Fed’s Bullard sees rate hikes now, then time to assess

FAN Editor

February 1, 2022

By Ann Saphir

(Reuters) – St. Louis Federal Reserve President James Bullard on Tuesday said he favors lifting rates at the U.S. central bank’s meeting in March and likely again in May.

But he pushed back against the idea of kicking off the tightening cycle with a half-percentage point hike, and said that how high the Fed will ultimately need to lift rates is an “open question.”

“The point of this is to get (monetary policy) better positioned right now and in coming months, and then we will be able to assess, at that point, whether we need to do more or not,” Bullard told Reuters in an interview on Twitter Spaces.

As the Fed barrels toward the end of two years of near-zero rates, Bullard signaled there will likely be less guidance for investors ahead of time for the future path of rates.

“We are going to be have to be more nimble, faster, better at reacting to inflation data and other developments as we go through this year,” Bullard said. “It’s going to be a more data-dependent environment.”

Still, Bullard – one of 16 Fed policymakers setting interest rates for the country who for months has been cajoling his colleagues to take a more aggressive stance against soaring inflation – gave somewhat of a roadmap for what he expects on policy and the economy.
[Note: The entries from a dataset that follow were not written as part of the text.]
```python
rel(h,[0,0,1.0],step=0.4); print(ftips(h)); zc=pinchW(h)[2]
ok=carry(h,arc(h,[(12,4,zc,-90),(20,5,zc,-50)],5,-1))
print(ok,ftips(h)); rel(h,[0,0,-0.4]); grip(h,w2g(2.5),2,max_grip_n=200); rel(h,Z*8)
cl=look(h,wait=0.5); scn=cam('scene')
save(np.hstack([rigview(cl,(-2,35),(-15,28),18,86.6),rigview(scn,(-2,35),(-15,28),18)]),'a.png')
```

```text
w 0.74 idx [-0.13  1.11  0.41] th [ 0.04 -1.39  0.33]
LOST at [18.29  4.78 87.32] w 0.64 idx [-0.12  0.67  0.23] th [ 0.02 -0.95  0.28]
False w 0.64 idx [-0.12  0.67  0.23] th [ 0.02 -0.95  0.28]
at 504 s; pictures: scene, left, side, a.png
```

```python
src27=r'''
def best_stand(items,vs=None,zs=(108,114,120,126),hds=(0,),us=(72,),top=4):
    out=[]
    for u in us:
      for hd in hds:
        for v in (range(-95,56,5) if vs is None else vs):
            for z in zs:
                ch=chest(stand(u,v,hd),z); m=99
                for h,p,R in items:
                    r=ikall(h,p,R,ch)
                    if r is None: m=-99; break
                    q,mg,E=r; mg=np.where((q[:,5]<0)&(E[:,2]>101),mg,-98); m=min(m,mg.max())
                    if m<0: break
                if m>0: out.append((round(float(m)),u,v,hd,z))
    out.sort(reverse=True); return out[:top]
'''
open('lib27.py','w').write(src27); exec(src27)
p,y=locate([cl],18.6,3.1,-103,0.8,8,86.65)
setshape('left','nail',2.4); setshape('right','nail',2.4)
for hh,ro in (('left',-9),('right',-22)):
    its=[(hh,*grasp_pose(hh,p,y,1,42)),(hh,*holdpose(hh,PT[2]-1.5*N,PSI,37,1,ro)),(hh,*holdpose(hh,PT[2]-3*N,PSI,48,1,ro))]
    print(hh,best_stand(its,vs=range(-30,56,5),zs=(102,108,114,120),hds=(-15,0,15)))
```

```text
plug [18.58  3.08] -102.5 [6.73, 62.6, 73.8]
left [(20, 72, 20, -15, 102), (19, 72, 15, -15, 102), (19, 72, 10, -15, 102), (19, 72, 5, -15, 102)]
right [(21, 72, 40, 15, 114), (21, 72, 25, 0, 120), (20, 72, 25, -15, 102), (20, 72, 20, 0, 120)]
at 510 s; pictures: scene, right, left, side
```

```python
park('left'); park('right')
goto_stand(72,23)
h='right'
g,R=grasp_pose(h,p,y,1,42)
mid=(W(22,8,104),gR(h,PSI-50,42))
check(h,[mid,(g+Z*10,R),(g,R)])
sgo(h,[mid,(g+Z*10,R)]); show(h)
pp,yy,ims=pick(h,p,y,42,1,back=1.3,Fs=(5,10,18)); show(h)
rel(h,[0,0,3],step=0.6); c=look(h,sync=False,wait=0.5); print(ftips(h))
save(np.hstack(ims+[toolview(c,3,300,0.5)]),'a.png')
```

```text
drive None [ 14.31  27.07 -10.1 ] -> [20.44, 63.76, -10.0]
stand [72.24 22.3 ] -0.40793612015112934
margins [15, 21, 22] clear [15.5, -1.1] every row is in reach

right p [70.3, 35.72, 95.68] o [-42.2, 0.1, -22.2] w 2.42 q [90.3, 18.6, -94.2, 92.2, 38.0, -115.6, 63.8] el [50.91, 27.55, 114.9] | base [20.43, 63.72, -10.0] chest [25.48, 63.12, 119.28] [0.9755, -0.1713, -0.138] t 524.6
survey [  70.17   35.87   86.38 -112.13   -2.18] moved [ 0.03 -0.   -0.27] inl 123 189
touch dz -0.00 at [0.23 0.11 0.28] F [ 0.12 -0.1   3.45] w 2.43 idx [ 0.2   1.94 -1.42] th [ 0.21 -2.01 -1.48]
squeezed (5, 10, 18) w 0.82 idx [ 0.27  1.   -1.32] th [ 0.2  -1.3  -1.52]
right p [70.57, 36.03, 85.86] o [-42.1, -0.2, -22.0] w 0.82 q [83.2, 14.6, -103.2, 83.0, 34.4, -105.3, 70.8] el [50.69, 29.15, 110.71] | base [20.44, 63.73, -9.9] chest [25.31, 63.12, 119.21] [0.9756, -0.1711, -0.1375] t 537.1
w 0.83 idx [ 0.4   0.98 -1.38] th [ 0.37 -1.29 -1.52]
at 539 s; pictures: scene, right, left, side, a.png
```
On trimming the Fed’s $9 trillion balance sheet, Bullard said he would like to get started in the second quarter and thinks “that the runoff can be faster than it was last time around.”

Raising rates and shrinking the balance sheet are both expected to raise borrowing costs and slow growth, putting downward pressure on what’s now 40-year-high inflation.

“We are cognizant of the inflation issue, we’re moving on the policy rate, but we’re also going to move on the balance sheet so we’re not that far from reaching neutral if you are willing to consider both of those,” Bullard said. If needed, he added, the Fed could use both levers to eventually put the brakes on the economy.

Meanwhile, he said, the U.S. unemployment rate – now at 3.9% – could plumb near-70-year lows.

“I think unemployment is going to go down below 3% this year,” Bullard said, noting that companies he talks to are doing well and scrounging for workers. “I think the upcoming jobs report will probably be not very good because of Omicron, but don’t be fooled. This is quite the strong economy here and a very strong labor market.”